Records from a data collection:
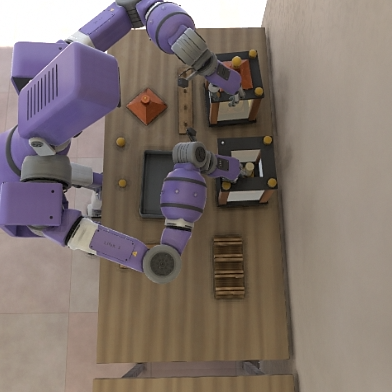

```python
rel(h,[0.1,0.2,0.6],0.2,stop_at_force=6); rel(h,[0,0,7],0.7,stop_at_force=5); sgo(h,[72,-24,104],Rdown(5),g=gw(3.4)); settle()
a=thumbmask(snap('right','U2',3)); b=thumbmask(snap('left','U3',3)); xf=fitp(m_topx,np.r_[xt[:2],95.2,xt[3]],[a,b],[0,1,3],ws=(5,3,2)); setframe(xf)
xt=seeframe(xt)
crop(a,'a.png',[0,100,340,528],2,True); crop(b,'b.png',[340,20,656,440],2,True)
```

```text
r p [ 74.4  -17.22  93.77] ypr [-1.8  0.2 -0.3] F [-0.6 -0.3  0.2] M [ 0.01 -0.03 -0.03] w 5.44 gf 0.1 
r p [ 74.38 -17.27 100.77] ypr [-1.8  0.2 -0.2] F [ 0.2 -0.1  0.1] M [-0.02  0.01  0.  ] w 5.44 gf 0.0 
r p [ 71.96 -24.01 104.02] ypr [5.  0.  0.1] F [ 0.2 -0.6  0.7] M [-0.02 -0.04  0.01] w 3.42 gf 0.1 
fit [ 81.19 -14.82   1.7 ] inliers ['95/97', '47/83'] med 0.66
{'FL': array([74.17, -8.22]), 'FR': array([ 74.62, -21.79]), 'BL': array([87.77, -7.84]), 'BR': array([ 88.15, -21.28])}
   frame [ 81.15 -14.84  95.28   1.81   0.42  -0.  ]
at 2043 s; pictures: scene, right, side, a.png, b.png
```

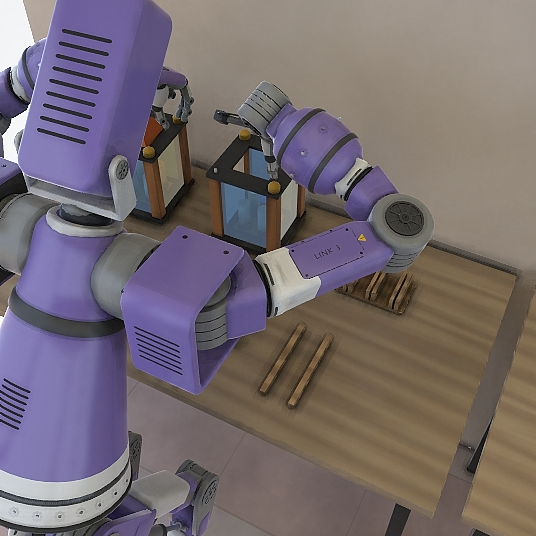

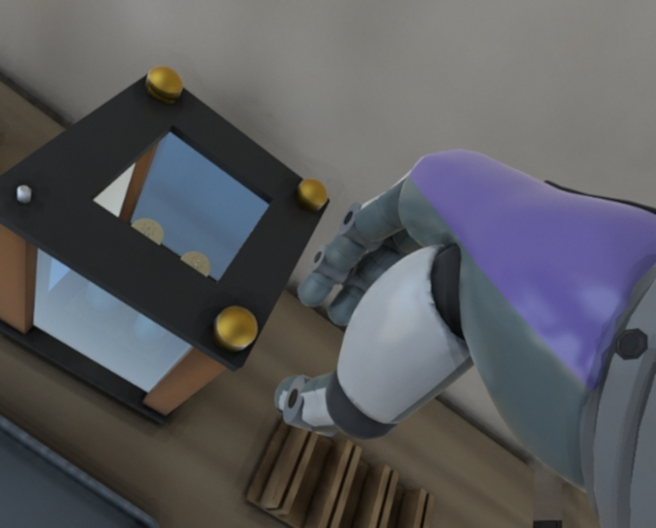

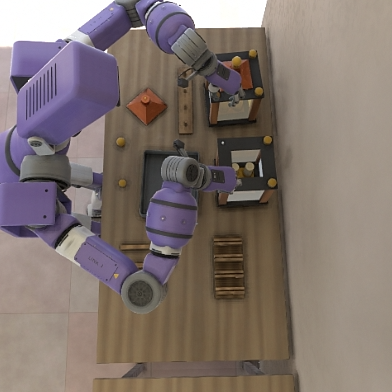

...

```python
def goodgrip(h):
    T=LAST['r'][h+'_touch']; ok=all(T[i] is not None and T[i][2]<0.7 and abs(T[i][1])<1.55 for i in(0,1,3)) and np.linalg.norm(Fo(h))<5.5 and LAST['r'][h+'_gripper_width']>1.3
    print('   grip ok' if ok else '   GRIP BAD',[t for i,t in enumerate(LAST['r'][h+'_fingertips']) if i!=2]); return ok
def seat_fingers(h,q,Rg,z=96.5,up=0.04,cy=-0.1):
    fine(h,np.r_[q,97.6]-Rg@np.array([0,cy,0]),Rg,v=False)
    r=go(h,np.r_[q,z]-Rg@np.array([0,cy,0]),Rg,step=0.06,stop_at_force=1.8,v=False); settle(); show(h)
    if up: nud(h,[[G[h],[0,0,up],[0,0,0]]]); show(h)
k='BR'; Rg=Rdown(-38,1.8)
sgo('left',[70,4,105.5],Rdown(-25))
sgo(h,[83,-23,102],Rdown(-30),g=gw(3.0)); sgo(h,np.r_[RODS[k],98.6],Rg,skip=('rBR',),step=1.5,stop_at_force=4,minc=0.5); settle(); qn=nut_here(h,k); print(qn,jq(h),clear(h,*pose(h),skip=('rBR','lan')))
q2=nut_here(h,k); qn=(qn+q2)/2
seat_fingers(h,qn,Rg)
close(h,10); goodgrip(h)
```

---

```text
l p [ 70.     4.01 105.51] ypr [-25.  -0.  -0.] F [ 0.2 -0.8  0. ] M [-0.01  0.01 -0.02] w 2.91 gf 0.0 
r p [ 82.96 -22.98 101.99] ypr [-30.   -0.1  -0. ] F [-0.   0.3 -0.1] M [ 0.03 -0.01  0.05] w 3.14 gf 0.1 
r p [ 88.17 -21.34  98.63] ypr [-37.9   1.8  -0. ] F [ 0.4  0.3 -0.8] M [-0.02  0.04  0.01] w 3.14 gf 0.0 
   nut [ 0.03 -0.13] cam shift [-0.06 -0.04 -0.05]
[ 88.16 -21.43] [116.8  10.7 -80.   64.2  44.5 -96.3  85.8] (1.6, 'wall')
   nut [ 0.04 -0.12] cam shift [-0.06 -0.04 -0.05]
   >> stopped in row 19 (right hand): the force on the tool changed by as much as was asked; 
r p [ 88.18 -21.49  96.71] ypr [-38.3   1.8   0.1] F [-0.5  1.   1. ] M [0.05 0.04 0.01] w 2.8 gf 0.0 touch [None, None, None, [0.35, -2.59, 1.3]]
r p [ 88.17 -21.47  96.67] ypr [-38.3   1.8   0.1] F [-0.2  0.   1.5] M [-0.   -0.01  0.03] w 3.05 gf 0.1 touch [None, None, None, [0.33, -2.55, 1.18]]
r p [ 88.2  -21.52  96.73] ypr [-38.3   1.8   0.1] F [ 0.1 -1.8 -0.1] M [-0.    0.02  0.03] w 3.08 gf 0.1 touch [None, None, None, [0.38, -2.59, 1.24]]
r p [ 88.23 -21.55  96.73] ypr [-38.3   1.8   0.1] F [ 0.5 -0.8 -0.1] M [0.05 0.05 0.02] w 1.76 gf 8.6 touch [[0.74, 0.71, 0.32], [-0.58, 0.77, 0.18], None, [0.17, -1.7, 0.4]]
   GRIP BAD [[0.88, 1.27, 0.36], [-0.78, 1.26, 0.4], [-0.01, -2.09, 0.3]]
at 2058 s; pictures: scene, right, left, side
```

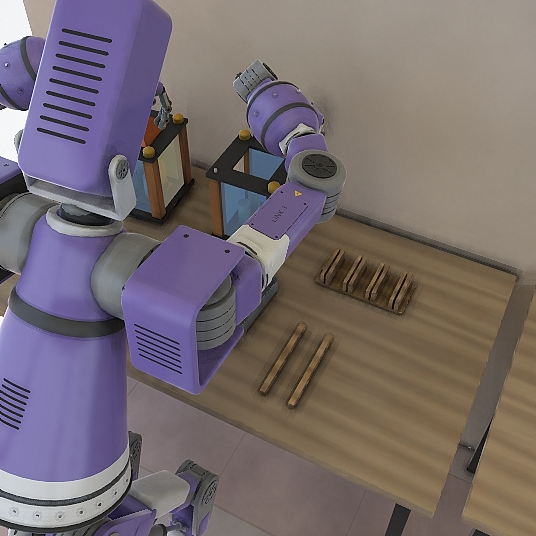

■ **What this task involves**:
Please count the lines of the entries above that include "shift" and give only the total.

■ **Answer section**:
2